ОТДЕЛ ПЕРВЫЙ: О ПЕРВЫХ И ПОСЛЕДНИХ ВЕЩАХ
1Химия понятий и чувств. Философские проблемы принимают теперь опять почти во всех областях ту же форму, какую они имели две тысячи лет назад: как может что-либо возникнуть из своей противоположности, например разумное из неразумного, ощущающее из мертвого, логика из нелогического, бескорыстное созерцание из вожделеющего хотения, жизнь для других из эгоизма, истина из заблуждений?
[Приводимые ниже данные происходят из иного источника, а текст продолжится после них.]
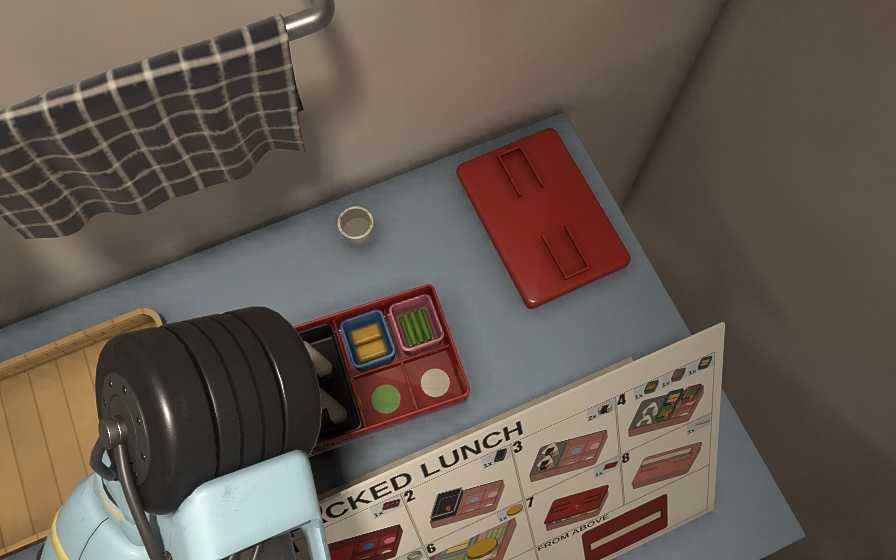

Метафизическая философия одолевала доселе эту трудность тем, что отрицала возникновение одного из другого и в отношении более высоко ценимых вещей принимала чудесное происхождение непосредственно из ядра и существа «вещи в себе». Напротив, историческая философия, которую вообще нельзя уже мыслить отдельно от естествознания и которая есть самый новый из всех философских методов, установила в отдельных случаях (и, вероятно, к такому результату она придет во всех случаях), что это вообще не противоположности — разве только в обычном преувеличении популярного или метафизического понимания — и что в основе этого противопоставления лежит заблуждение разума; согласно ее объяснению, не существует, строго говоря, ни неэгоистического поведения, ни совершенно бескорыстного созерцания: то и другое суть лишь утончения, в которых основной элемент кажется почти испарившимся, так что лишь самое тонкое наблюдение может обнаружить его присутствие. — В чем мы нуждаемся и что лишь при современном уровне отдельных наук может быть нам дано — есть химия моральных, религиозных, эстетических представлений и чувств, равно как всех душевных движений, которые мы испытываем в крупных и мелких отношениях культурной и общественной жизни и даже в одиночестве; а что, если эта химия закончилась бы выводом, что и в этой области самые роскошные краски добыты из низменного, презираемого материала? Многие ли будут иметь охоту подчиниться таким исследованиям? Человечество любит заглушать в своем сознании вопросы о происхождении и началах; и не нужно ли почти лишиться человеческого облика, чтобы почувствовать в себе противоположное влечение?